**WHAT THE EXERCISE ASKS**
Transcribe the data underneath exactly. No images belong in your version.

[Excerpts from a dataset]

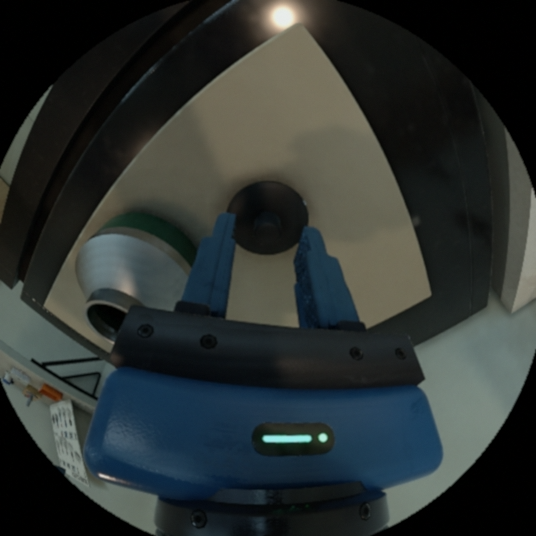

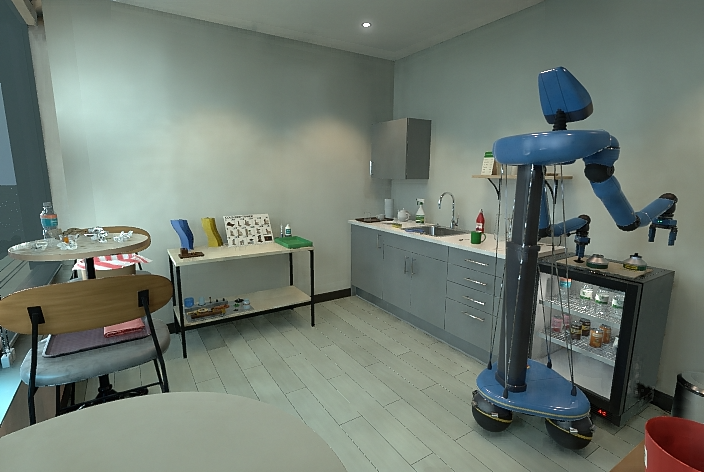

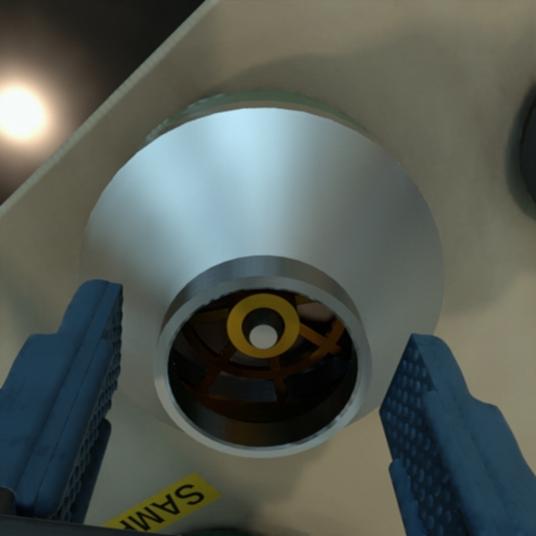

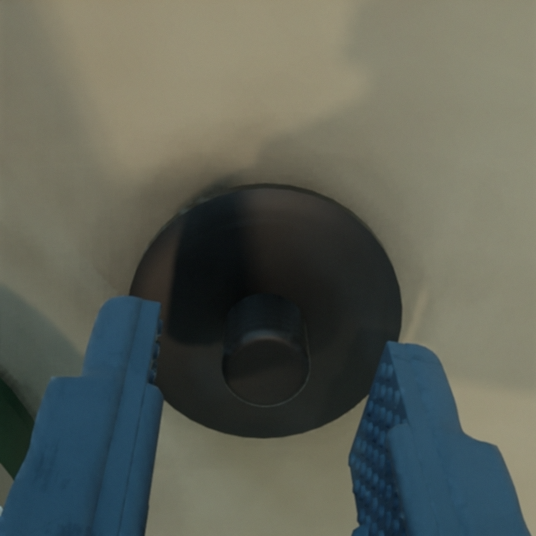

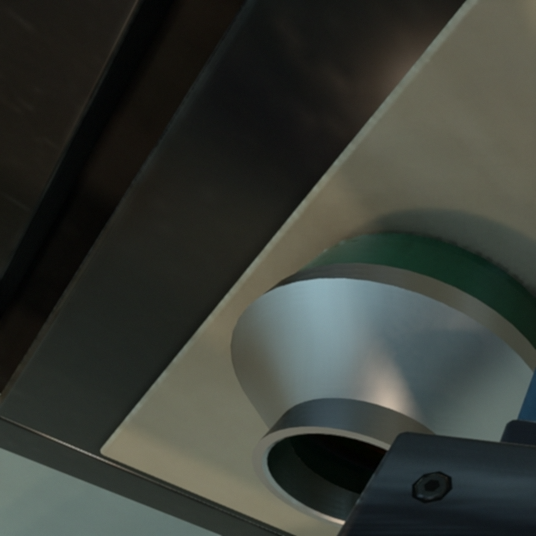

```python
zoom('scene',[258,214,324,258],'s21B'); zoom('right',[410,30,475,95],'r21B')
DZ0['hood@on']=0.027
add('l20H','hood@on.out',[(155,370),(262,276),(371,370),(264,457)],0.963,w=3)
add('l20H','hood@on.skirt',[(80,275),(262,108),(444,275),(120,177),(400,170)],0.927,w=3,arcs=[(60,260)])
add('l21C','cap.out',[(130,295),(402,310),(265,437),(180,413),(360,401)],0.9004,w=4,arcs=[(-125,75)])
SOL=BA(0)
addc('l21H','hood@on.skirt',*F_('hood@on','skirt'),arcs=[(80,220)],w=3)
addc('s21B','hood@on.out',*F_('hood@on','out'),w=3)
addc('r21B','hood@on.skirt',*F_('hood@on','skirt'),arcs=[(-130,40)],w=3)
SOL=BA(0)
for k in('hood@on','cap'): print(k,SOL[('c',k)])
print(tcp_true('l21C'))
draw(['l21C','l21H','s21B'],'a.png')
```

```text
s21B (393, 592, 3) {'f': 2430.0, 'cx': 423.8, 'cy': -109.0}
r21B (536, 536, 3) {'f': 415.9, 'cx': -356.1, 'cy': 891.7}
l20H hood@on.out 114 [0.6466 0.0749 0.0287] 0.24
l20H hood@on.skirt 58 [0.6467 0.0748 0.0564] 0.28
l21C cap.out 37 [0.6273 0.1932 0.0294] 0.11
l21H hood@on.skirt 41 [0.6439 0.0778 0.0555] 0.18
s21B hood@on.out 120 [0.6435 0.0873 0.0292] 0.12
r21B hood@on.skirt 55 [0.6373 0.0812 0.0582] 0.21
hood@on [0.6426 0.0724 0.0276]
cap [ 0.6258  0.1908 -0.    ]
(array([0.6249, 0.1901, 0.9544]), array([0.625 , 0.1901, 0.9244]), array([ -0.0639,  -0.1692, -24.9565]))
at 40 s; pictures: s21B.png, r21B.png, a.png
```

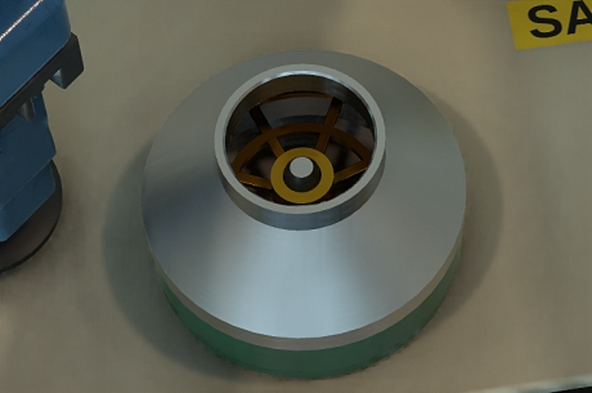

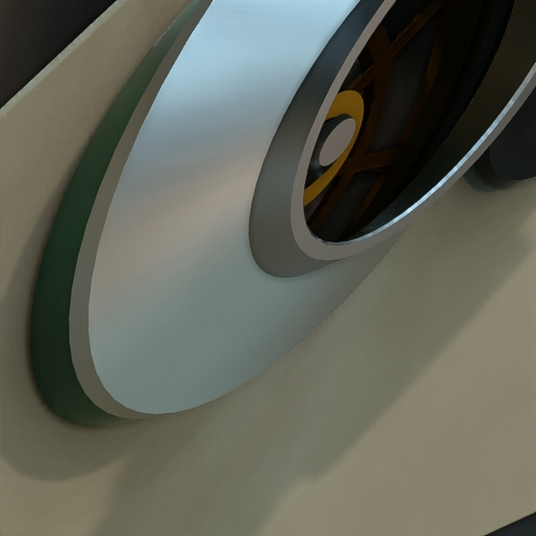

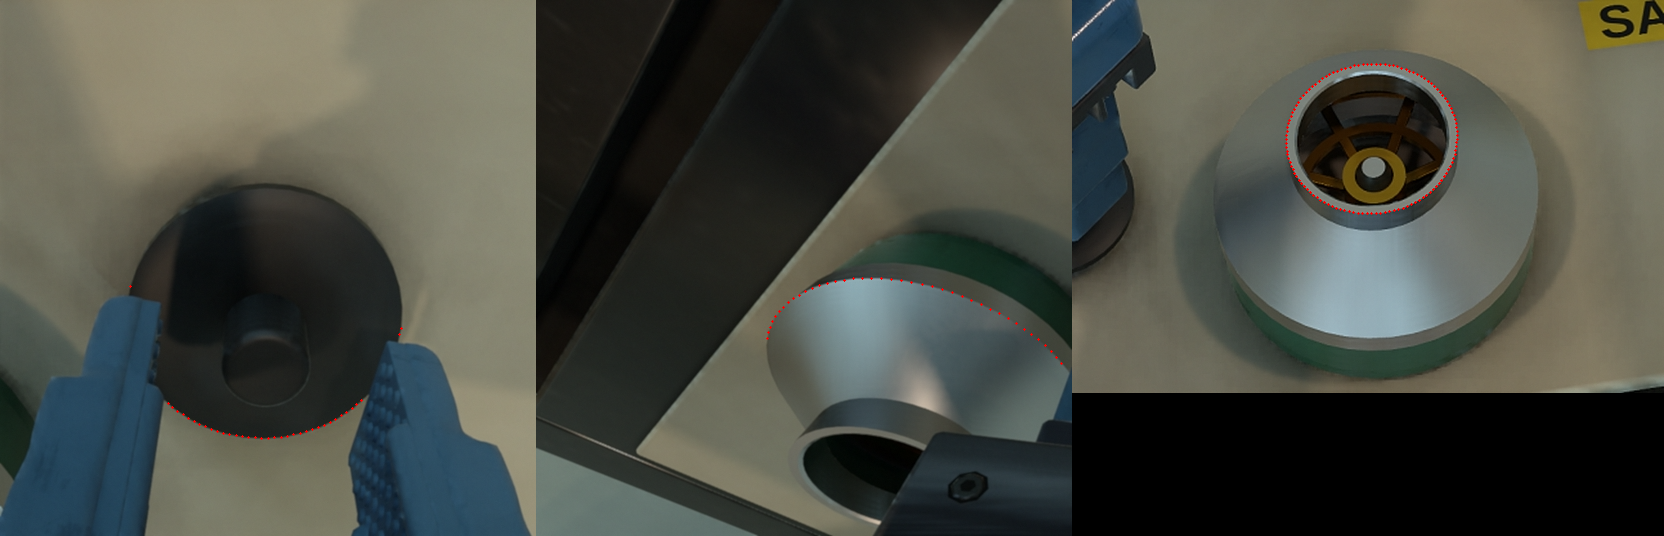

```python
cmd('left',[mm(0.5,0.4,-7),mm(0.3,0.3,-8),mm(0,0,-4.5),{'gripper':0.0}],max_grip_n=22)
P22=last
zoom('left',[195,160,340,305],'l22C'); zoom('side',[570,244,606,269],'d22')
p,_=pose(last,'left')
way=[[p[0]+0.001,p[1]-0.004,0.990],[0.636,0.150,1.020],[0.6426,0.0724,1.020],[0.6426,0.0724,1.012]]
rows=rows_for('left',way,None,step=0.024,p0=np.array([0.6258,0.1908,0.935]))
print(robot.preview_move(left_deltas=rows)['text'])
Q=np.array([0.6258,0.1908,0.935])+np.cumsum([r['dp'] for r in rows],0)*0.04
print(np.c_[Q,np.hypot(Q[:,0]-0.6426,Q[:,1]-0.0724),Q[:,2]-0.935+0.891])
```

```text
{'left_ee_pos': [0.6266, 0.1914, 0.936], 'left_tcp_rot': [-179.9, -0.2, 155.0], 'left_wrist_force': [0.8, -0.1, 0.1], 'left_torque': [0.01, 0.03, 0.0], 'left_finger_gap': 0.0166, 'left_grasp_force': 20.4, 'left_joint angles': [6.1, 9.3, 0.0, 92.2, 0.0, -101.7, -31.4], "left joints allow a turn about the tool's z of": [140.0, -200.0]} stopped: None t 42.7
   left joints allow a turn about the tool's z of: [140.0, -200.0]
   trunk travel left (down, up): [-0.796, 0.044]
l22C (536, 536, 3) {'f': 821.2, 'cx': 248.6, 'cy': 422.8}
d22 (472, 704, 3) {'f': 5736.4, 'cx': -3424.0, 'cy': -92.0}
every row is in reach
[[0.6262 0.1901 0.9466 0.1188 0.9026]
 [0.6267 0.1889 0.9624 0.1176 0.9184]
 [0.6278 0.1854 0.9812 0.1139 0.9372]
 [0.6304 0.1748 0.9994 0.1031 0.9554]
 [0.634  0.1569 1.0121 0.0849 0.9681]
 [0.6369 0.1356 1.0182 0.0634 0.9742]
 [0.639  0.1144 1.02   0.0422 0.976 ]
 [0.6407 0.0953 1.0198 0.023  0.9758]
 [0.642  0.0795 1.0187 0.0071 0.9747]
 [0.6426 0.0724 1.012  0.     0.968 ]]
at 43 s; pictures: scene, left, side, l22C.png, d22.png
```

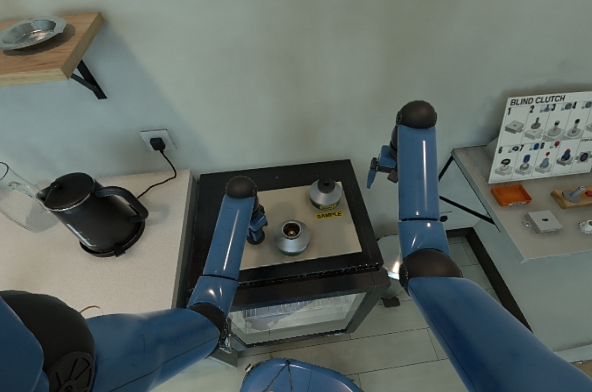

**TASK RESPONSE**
```python
zoom('scene',[258,214,324,258],'s21B'); zoom('right',[410,30,475,95],'r21B')
DZ0['hood@on']=0.027
add('l20H','hood@on.out',[(155,370),(262,276),(371,370),(264,457)],0.963,w=3)
add('l20H','hood@on.skirt',[(80,275),(262,108),(444,275),(120,177),(400,170)],0.927,w=3,arcs=[(60,260)])
add('l21C','cap.out',[(130,295),(402,310),(265,437),(180,413),(360,401)],0.9004,w=4,arcs=[(-125,75)])
SOL=BA(0)
addc('l21H','hood@on.skirt',*F_('hood@on','skirt'),arcs=[(80,220)],w=3)
addc('s21B','hood@on.out',*F_('hood@on','out'),w=3)
addc('r21B','hood@on.skirt',*F_('hood@on','skirt'),arcs=[(-130,40)],w=3)
SOL=BA(0)
for k in('hood@on','cap'): print(k,SOL[('c',k)])
print(tcp_true('l21C'))
draw(['l21C','l21H','s21B'],'a.png')
```

```text
s21B (393, 592, 3) {'f': 2430.0, 'cx': 423.8, 'cy': -109.0}
r21B (536, 536, 3) {'f': 415.9, 'cx': -356.1, 'cy': 891.7}
l20H hood@on.out 114 [0.6466 0.0749 0.0287] 0.24
l20H hood@on.skirt 58 [0.6467 0.0748 0.0564] 0.28
l21C cap.out 37 [0.6273 0.1932 0.0294] 0.11
l21H hood@on.skirt 41 [0.6439 0.0778 0.0555] 0.18
s21B hood@on.out 120 [0.6435 0.0873 0.0292] 0.12
r21B hood@on.skirt 55 [0.6373 0.0812 0.0582] 0.21
hood@on [0.6426 0.0724 0.0276]
cap [ 0.6258  0.1908 -0.    ]
(array([0.6249, 0.1901, 0.9544]), array([0.625 , 0.1901, 0.9244]), array([ -0.0639,  -0.1692, -24.9565]))
at 40 s; pictures: s21B.png, r21B.png, a.png
```




```python
cmd('left',[mm(0.5,0.4,-7),mm(0.3,0.3,-8),mm(0,0,-4.5),{'gripper':0.0}],max_grip_n=22)
P22=last
zoom('left',[195,160,340,305],'l22C'); zoom('side',[570,244,606,269],'d22')
p,_=pose(last,'left')
way=[[p[0]+0.001,p[1]-0.004,0.990],[0.636,0.150,1.020],[0.6426,0.0724,1.020],[0.6426,0.0724,1.012]]
rows=rows_for('left',way,None,step=0.024,p0=np.array([0.6258,0.1908,0.935]))
print(robot.preview_move(left_deltas=rows)['text'])
Q=np.array([0.6258,0.1908,0.935])+np.cumsum([r['dp'] for r in rows],0)*0.04
print(np.c_[Q,np.hypot(Q[:,0]-0.6426,Q[:,1]-0.0724),Q[:,2]-0.935+0.891])
```

```text
{'left_ee_pos': [0.6266, 0.1914, 0.936], 'left_tcp_rot': [-179.9, -0.2, 155.0], 'left_wrist_force': [0.8, -0.1, 0.1], 'left_torque': [0.01, 0.03, 0.0], 'left_finger_gap': 0.0166, 'left_grasp_force': 20.4, 'left_joint angles': [6.1, 9.3, 0.0, 92.2, 0.0, -101.7, -31.4], "left joints allow a turn about the tool's z of": [140.0, -200.0]} stopped: None t 42.7
   left joints allow a turn about the tool's z of: [140.0, -200.0]
   trunk travel left (down, up): [-0.796, 0.044]
l22C (536, 536, 3) {'f': 821.2, 'cx': 248.6, 'cy': 422.8}
d22 (472, 704, 3) {'f': 5736.4, 'cx': -3424.0, 'cy': -92.0}
every row is in reach
[[0.6262 0.1901 0.9466 0.1188 0.9026]
 [0.6267 0.1889 0.9624 0.1176 0.9184]
 [0.6278 0.1854 0.9812 0.1139 0.9372]
 [0.6304 0.1748 0.9994 0.1031 0.9554]
 [0.634  0.1569 1.0121 0.0849 0.9681]
 [0.6369 0.1356 1.0182 0.0634 0.9742]
 [0.639  0.1144 1.02   0.0422 0.976 ]
 [0.6407 0.0953 1.0198 0.023  0.9758]
 [0.642  0.0795 1.0187 0.0071 0.9747]
 [0.6426 0.0724 1.012  0.     0.968 ]]
at 43 s; pictures: scene, left, side, l22C.png, d22.png
```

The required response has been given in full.